但林一维在一旁看着,笑不出来。以往看到这样的场景,他都会捧腹大笑。
他往旁边一看,许畏刚好从走廊往这边走,俨然也看到了。平时他必然会因此露出反应,可因为今天的日子太特殊,他的表情没有变。
只有林一维能看出来,他那副神情代表有心事。
虽然今天天气不错,但现在是冬天,绵城又多山多海,户外处处透着冷气,确实冷。
“喂裴繁。”阶梯两侧都是墓碑,林致阳道。
穿高跟鞋爬最上面的裴繁扭过头,脸色冷酷道:“很吵。”
裴糯在最下面,抬头觑一眼,稍显心不在焉。
故弟裴允明之墓
姊裴繁立
…年…月…日
刻着上文的墓碑被裴繁从上至下浇水,拿布擦净,喃道:“该重新刻字了。”
裴糯一看到这块碑就难受得快站不住。她放下供品道:“姑姑,您先和小叔讲话吧,我一会儿再。”
裴繁没吭声。
裴糯站一旁看山下。
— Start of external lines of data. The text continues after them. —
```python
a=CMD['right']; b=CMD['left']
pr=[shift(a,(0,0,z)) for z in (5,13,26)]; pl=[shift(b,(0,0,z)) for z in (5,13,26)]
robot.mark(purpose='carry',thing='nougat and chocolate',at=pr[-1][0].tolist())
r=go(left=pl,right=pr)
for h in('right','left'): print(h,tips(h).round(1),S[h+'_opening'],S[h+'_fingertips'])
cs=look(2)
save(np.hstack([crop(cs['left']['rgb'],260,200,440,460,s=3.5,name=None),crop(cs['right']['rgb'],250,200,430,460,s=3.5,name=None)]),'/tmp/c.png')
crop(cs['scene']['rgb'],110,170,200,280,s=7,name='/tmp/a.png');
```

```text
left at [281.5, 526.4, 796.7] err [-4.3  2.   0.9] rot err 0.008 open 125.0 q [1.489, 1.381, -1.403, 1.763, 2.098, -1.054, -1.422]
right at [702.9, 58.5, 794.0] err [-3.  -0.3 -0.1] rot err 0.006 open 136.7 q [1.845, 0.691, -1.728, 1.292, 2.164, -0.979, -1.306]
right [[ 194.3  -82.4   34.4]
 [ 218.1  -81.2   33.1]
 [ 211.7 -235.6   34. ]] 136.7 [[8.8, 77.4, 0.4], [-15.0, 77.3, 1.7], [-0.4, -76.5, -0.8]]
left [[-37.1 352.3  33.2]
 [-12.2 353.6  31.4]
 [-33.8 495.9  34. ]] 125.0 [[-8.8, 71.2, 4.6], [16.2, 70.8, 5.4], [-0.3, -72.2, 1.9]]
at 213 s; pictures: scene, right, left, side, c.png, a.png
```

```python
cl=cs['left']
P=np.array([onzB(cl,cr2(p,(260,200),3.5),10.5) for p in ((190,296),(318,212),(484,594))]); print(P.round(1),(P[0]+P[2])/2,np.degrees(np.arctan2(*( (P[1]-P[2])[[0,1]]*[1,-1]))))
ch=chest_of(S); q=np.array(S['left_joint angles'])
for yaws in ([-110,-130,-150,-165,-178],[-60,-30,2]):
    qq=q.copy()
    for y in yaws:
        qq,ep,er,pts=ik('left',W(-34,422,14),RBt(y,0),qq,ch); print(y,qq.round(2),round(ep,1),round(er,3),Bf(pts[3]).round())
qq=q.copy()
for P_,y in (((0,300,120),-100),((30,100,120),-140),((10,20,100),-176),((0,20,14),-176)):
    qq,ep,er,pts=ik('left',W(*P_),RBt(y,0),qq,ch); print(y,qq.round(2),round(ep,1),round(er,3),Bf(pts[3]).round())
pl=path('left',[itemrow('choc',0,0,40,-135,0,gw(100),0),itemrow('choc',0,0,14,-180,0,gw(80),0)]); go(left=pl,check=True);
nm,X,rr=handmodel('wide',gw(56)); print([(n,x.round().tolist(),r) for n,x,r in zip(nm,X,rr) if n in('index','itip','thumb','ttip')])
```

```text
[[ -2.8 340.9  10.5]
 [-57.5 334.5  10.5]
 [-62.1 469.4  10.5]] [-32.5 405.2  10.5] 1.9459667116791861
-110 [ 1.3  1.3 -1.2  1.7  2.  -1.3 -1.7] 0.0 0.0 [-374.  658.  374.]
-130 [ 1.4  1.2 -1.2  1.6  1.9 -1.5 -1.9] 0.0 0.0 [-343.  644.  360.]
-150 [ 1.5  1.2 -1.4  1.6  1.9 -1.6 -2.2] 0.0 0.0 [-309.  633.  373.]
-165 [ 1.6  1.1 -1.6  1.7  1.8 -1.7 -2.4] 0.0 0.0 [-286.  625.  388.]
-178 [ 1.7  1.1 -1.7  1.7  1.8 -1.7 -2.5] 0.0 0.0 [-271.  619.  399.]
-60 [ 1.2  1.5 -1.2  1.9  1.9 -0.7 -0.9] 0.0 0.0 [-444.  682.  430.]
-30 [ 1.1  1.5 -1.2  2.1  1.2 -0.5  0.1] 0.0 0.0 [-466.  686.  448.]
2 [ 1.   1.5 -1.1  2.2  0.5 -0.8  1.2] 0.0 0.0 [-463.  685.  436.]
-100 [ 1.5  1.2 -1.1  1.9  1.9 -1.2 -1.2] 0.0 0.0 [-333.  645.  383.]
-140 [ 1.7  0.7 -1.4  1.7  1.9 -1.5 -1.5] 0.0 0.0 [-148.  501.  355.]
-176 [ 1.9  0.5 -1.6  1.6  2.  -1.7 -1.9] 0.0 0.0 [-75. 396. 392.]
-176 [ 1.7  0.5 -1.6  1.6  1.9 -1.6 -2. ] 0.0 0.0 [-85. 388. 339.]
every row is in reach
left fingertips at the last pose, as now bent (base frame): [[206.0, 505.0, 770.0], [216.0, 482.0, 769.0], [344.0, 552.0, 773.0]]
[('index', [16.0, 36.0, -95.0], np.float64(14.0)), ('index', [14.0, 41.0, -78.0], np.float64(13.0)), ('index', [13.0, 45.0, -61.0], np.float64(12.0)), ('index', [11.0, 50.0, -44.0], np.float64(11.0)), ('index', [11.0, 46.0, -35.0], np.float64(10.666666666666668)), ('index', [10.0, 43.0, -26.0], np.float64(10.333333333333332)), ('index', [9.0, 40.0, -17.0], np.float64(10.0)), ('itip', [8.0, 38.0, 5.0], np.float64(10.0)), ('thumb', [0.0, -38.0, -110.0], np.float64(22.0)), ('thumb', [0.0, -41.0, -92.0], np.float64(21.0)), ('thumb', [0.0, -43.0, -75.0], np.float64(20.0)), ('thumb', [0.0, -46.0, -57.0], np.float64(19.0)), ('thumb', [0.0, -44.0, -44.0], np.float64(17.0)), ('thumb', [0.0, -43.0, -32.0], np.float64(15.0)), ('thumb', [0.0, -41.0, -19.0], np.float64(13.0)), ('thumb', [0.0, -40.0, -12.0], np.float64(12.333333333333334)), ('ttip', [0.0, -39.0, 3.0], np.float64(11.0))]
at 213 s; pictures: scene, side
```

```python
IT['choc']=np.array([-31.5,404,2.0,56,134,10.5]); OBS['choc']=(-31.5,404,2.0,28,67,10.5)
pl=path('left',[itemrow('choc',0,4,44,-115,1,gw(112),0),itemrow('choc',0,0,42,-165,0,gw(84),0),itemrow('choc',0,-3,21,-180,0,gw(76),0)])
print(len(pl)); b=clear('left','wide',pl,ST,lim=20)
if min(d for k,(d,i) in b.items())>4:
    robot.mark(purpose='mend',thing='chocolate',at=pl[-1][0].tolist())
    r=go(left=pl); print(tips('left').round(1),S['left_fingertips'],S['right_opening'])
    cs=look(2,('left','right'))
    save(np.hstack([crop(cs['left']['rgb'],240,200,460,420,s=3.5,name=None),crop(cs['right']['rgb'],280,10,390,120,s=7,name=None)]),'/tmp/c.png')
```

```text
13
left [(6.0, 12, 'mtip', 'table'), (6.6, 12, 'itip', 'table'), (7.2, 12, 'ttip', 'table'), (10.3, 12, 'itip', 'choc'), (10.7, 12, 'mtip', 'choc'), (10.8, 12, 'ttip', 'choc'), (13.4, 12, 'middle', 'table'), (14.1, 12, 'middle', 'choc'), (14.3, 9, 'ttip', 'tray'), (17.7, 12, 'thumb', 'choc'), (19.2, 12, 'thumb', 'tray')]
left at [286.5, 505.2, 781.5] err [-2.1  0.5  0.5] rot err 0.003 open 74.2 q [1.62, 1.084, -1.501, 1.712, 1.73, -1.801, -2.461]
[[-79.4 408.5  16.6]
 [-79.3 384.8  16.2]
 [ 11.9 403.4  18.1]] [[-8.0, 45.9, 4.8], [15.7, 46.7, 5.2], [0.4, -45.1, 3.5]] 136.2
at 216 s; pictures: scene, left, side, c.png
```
风吹动她头发,她又想到七岁那年,自己抱着从继父家拿来的脏兔子玩偶,年轻的男人蹲下朝她伸手。
她怯生生地后退一步。
男人笑了,长大之后她才发觉这笑含有亲人间的心疼与怜悯。
她犹豫地伸出手。
再后来。
她生命中多了会洗和缝破旧的兔子玩偶的人,多了会在床边为她讲童话故事和解答她的童言的人,多了握着她的手与三年未见的许畏和林一维交叠,并说“这是你们的妹妹,你们之前见过,要好好相处啊”的人,多了作为监护人认真地聆听老师的电话的人,多了在她不开心时拉着她爬山休息时陪她在图书馆看书的人,多了有天病倒了没告诉她,被她责备“小叔,身体是本钱,你不要到处做老好人啊”,笑着夸她长大了的人……
再后来他被命运带走了。
命运待她一向如此,它夺走了她身边一个一个的重要的人,而裴允明只是其中一个。
轮到裴糯和小叔讲话,她蹲下盯着墓碑,忍着没泣不成声。
残留的水忽然从墓碑上方沿碑淌落,像死去之人的回应,像他也恨着此刻的天涯永隔。
“您还在就更好了,我有好多话想对您说,想问您。”
水珠越淌越多。
——原来天空不知何时聚集了一片乌云,下雨了。
裴繁嘬口烟,往上看。
林致阳看着抹泪的裴糯,有些心疼,不禁说:“小繁,对小糯好点吧,她现在是你唯一的家人了。”
密集的雨珠砸落在地,落进高跟鞋里,裴繁两指移开烟,有口红划痕的唇吐出烟气,道:“那孩子太弱,跟我一点都不像,我实在没办法喜欢。”
她又去看天,不理解好好的天为什么说阴就阴了。一声雷响出现。
下山时,林致阳脱下外套,举在自己和裴糯的头顶。
裴糯眼肿着,道:“姑姑怎么办?”
林致阳沉声道:“放心,你姑姑,金刚不坏之身。”
“……”
回到车上,裴繁表情不变,脸上全是水。她脱掉红色高跟鞋扔后面,这双漂亮的刑具让她的脚后跟被磨出了血。她这才想起后面有双白色运动鞋。
换完她擦脸,翻起副座的化妆包,看到镜子里的红唇被抹花得不成样,开始补妆。
脚踩油门时,她又是那副一丝不苟的模样。
下车时,她重新穿上了红色高跟鞋,感觉不到疼一样。
裴糯到家后,摸摸激动过后趴她身边,和她一起在沙发上看电视的啾咪。
她想起回来的路上,雨刷器刮窗……林致阳说的话回荡在她耳边。
林致阳看着她的反应,笑道:“放心,我不打算告诉你姑姑。有需要的话,叔叔我还能帮你打掩护。”
“小糯。”他看向正前方,说,“如果允明还在,我想那他不会怪你和阿畏的,只会怪你姑姑把事情弄得太复杂。”
“他是个温柔的人,肯定希望自己的侄女幸福,他会把自己的不幸怪到别人头上。”
“所以,你啊,遵从本心就好。”
“本心?”裴糯光着的双脚旁边,啾咪趴着没睁眼,她把下巴放到用双臂环着的膝盖上,喃道。